Вы здесь

Сказка про Жеребёнка,
который родился с крыльями

В одном лошадином табуне, очень далеко отсюда, там, где бескрайняя-бескрайняя степь венчается с бескрайним-бескрайним небом, родился Жеребенок с крыльями.

Ну, родился и родился. Чего не бывает на свете.

Крылатый Жеребенок рос, резвился со своими сверстниками жеребятами на бескрайних степных просторах, и все было в его жизни хорошо, пока не увидел его однажды старый Осел.

Этот Осел всю жизнь возил на себе одного очень почтенного аксакала. Осел покачал головой и сказал, что нужно показать крылатого Жеребенка людям.

Почтенный аксакал увидел крылатого Жеребенка, покачал головой и пригласил других еще более старых и еще более почтенных аксакалов.

Еще более старые и почтенные аксакалы смотрели на крылатого Жеребенка, сокрушенно качали головами, похожими на сухие коробочки мака на ветру, и говорили, что не было таких лошадей ни при отцах, ни при дедах, и что во всем виноват Белый Город, от которого все беды на земле.

Аксакалы грозили Белому Городу своими сухонькими кулачками, похожими на лапки богомолов...

И только один совсем уже старый Аксакал с лицом желтым, сухим и плоским, как лицевая сторона домбры, никому не грозил. Он сидел и улыбался.
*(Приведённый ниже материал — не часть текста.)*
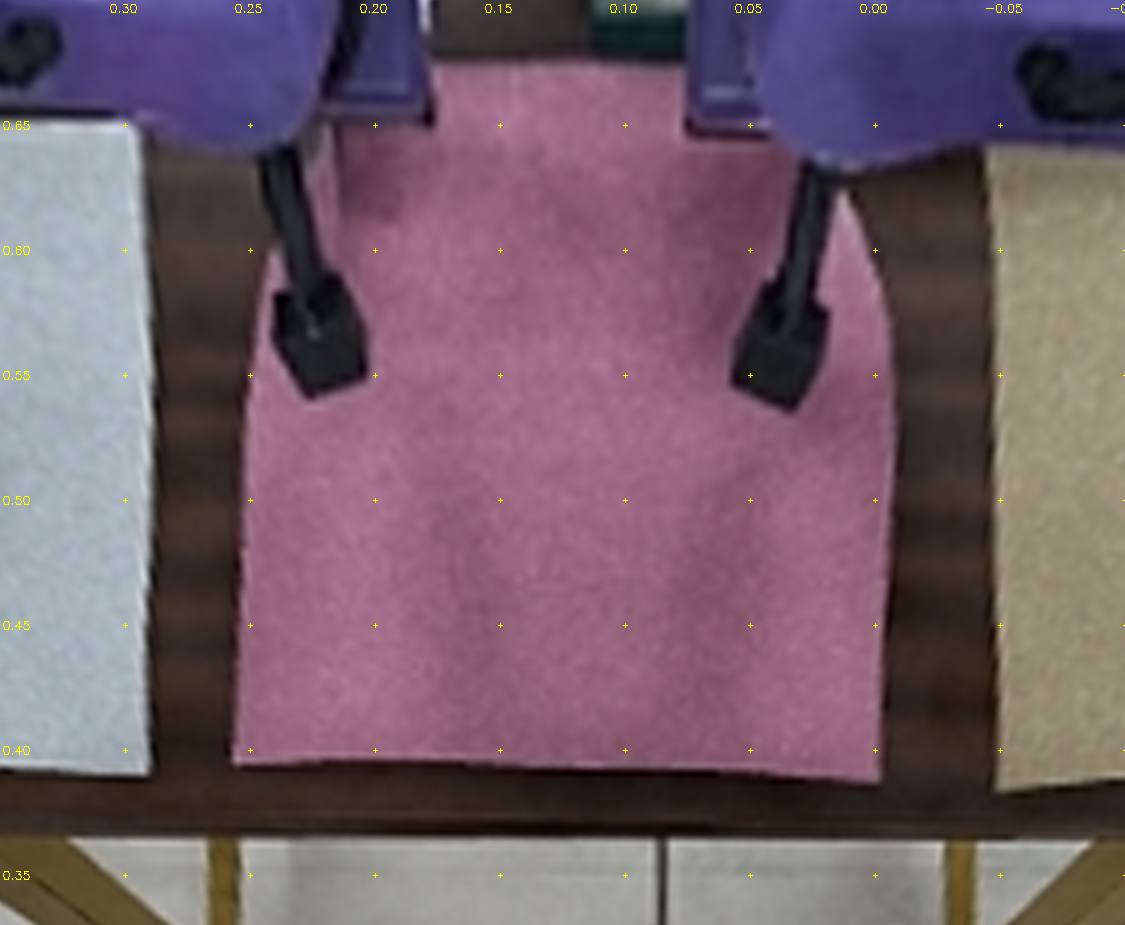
Он был настолько стар, что пережил все, даже самые мудрые слова, и теперь пребывал в еще более мудром безмолвии.

И только ветер, ночь и степь, только его старая домбра, помнили сухой и теплый, как сама степь, голос этого старого Аксакала, помнили его тихую песнь...

Но нет худа без добра. Так Жеребенок впервые задумался, зачем ему крылья? Он понял, что за ответом ему нужно идти в тот самый Белый город, о котором говорили аксакалы.

Так наш Жеребенок оказался в Белом Городе.

Город был пыльный, каменный, тесный и душный. Люди не обращали на Жеребенка никакого внимания и все спешили куда-то мимо, очень часто проносясь даже мимо самих себя...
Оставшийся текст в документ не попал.